Some of you might remember a little newsletter that went by the name of “Dead Ball Daily”. And some of you might not even remember that newsletter, but may remember a recurring column that ran in that newsletter that went by the name of “Trash Compactor”.
Well it’s a great day for all of you folks, because there is seemingly an abundance of trash in this world. And I am here to insult it as such.
THE LEAKS
Take a gander at these leaked USMNT World Cup jerseys that circled the Twittersphere a couple of weeks ago:
Now, it’s important to note that Footy Headlines, the usually-reliable source of so many jersey leaks in the soccer world, are confident that these are knock-off kits, and will not be what the actual USMNT kits look like. The real USMNT kits will look like… a slightly adjusted version of these knock-offs, by their best estimations.
This design (and I use the word “design” charitably here) looks like it was created by the graphics department of a toothpaste company, and even then they would scrap it for not having enough zing, or whatever it is toothpaste executives say to each other when they try to describe their brand aesthetic. I imagine it’s several executive 60-somethings standing around and making jokes using the word “fresh” until the base salary employees in hearing distance begin stapling their own ears shut.
In terms of crimes against being interesting, these kits are up there with the club t-shirts that Puma gave Italy for last year’s European championship. They are solid color shirts that appear to be most useful in lulling the opposition into a stupor. You know how a person’s eyes get glassed over when they can’t find anything good on TV to watch on a Saturday, and so they just end up sinking into the yawning maw of their couch while consuming an unhealthy amount of Chopped and Guy’s Grocery Games? It’s like that, and then Jesus Ferreira scores on you.
If Nike and the U.S. do end up going in this direction for the World Cup kits, it will be especially disappointing considering just how good the kits for the country have been lately. The primary jerseys aren’t the most interesting thing in the world, sure, but they take the “clean” aesthetic and at least make it look good, with the red striping down the sides of the jersey giving the strip a nice-looking embellishment. And they’re offset by a kit that I think is one of the best the US has had in years, the so-called “Stadium” set.
I understand that the all-over dazzle camo pattern isn’t for everyone, but this kit is a great example of designers and teams taking a chance and coming out with a fantastic result. It’s distinctive, it’s unique, and it’s unmistakable who is playing in these kits.

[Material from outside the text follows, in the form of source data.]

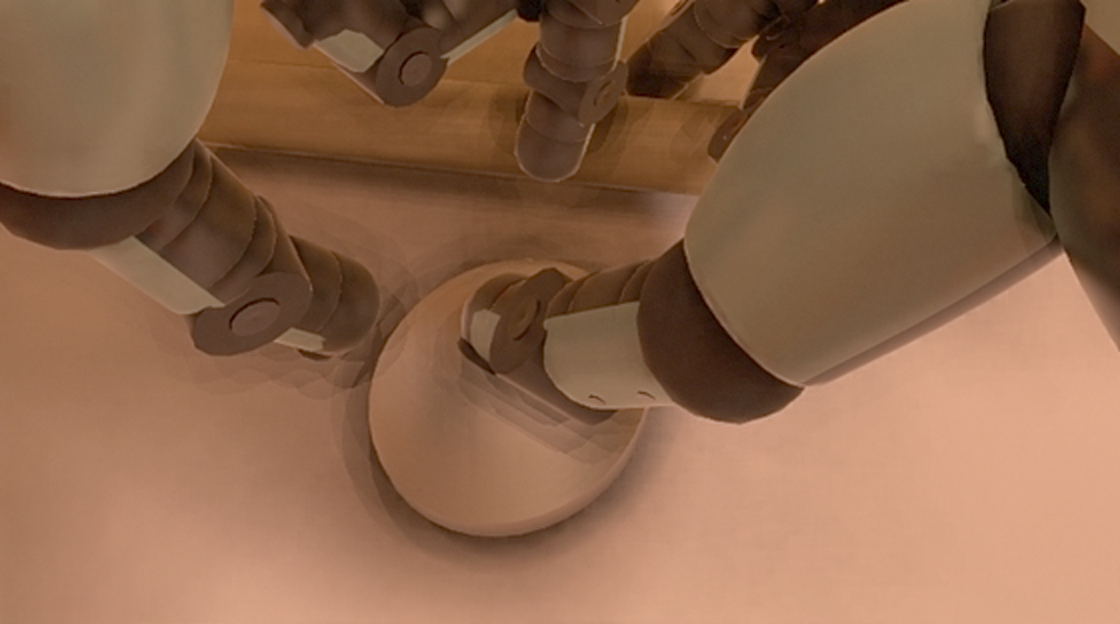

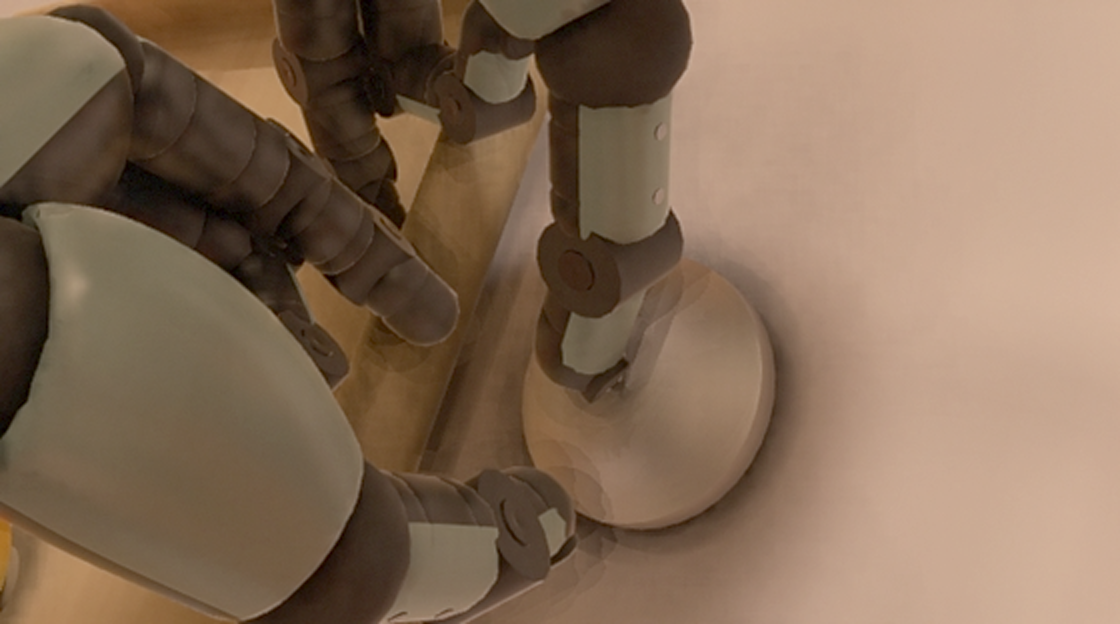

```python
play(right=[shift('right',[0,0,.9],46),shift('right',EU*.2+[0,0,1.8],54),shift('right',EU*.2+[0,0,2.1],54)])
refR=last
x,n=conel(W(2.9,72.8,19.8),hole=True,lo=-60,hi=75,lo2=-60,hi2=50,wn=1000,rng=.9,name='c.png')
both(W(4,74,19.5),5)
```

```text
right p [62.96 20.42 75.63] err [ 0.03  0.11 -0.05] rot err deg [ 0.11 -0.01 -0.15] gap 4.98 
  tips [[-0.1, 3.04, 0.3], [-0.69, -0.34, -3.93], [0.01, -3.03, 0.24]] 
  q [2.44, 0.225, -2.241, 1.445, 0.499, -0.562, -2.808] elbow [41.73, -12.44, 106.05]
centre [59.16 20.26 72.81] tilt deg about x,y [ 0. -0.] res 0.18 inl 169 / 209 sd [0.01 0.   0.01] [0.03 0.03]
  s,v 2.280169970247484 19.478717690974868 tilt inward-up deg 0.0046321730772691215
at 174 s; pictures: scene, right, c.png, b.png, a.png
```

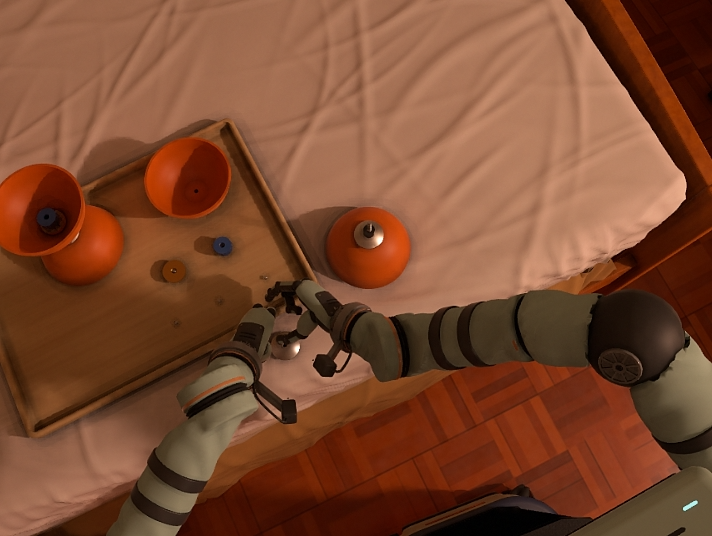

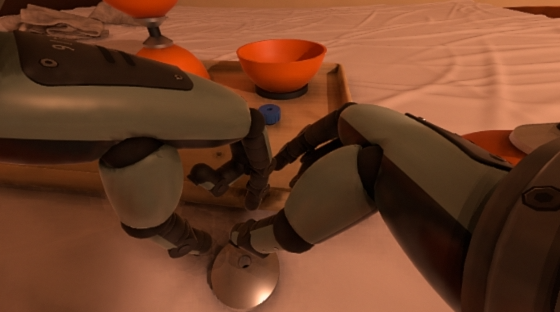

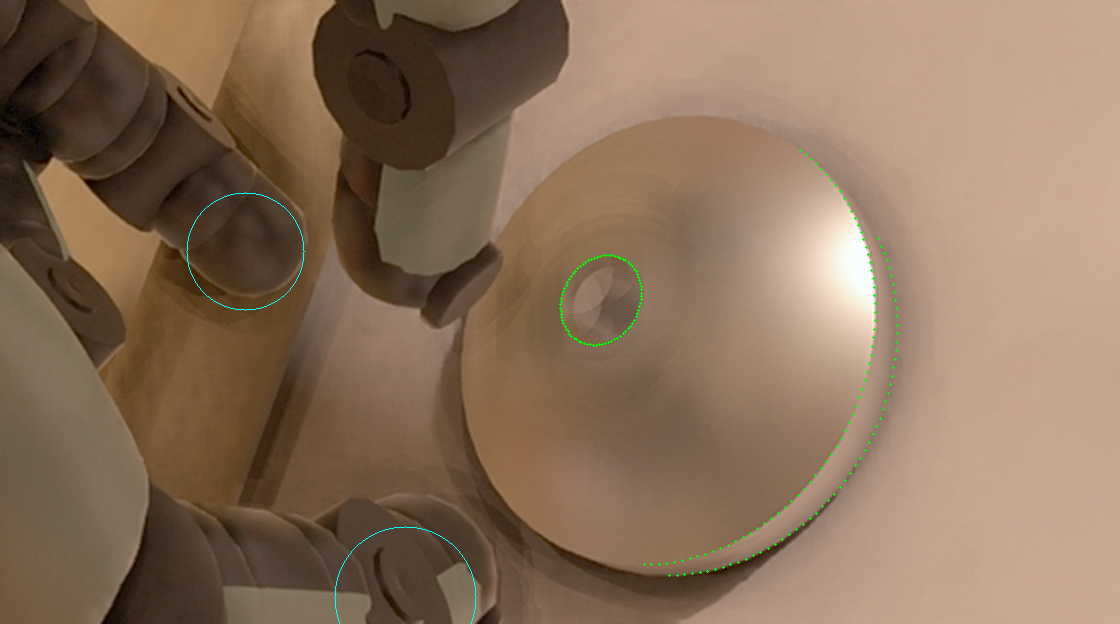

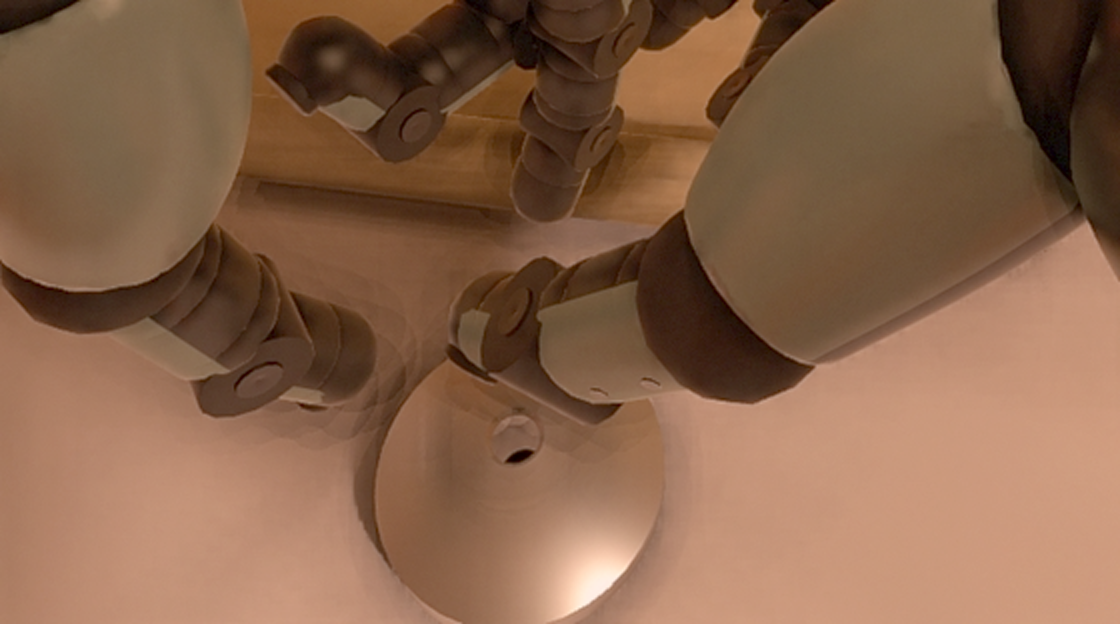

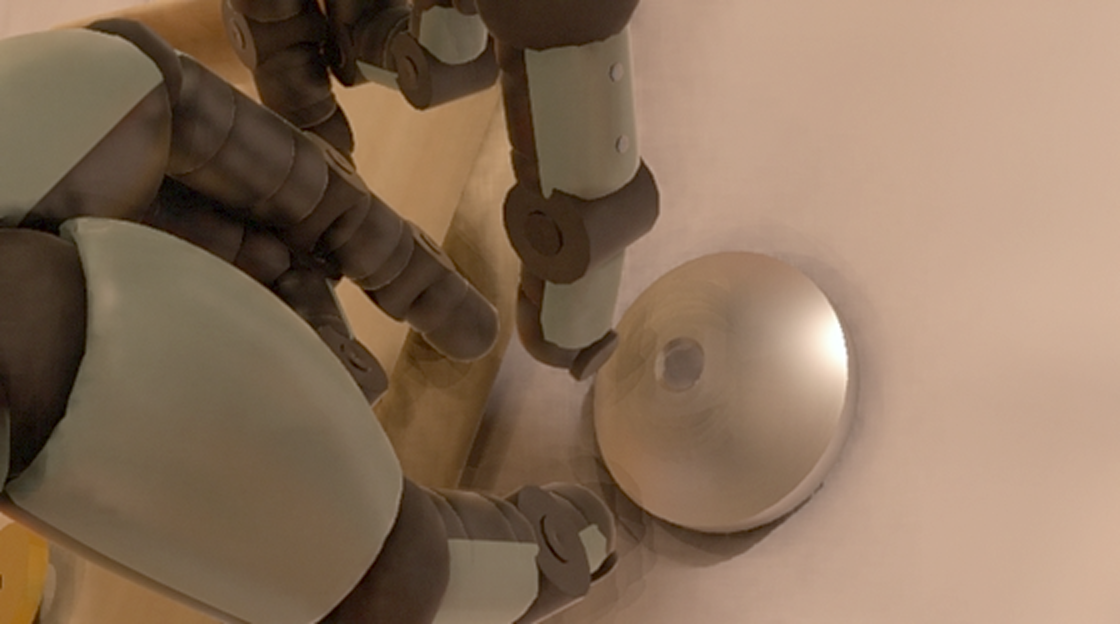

Now, the U.S. teams get to play in…white. White and blue, for the foreseeable future.
BREAKING IT DOWN
For the sake of fairness, let’s break down these “mock-ups” of “potential World Cup kits.” There seems to be some innovation at play here, as Footy Headlines reports that the Nike swoosh will actually go on the sleeves, and not on the chest. Very brave, Nike. A daring choice. Next, this tour de Americana invites you to glance downwards to the torso. On the primary jersey, the white on the top gives way to even more white, in an homage to every head coach of the senior USMNT in history (and senior USWNT head coaches, as it were!). The secondary, meanwhile, is colored the type of blue that you see on bottles of antifreeze.
Both shirts have an identical stripe-y pattern thing going on, but it’s uneven in such a way that recalls a restaurant somewhere in the vicinity of Animal Kingdom at Disney World. But a restaurant that is not affiliated with Disney in any way. Just some burger shack that a Floridian set up to try to profit off of the close proximity, and maybe even fool some people into thinking it was part of Animal Kingdom’s safari experience. There’s a vegetarian burger option on the menu called “King of the Fungal.”
That’s about it. The secondary kits get identically colored shorts, while the white kits, mercifully, look to be getting navy blue shorts.
Is the thing where we only use red once every four or five years a communism thing? Is someone at Soccer House scared they’re going to get called into a McCarthy trial? Because for whatever reason, the most noticeable color on the U.S. flag just ceases to exist in the minds of whoever is designing U.S. kits, all the time.
I don’t know what we’re doing here. If the goal is to make as little splash as possible in the World Cup after being away for eight years, we might just be accomplishing that with these kit rumors. They’re just so aggressively boring, even I almost have a difficult time believing anyone involved with Nike and USSF would greenlight these things.
For the love of Clint Dempsey’s track jacket that he wore in the “Don’t Tread” music video, can we at least get one jersey in the World Cup rotation that feels like a World Cup kit, and not like the uniform of a Vitamin Shoppe employee who’s trying to match their daily looks with their favorite brands of creatine? I don’t think that’s too much to ask.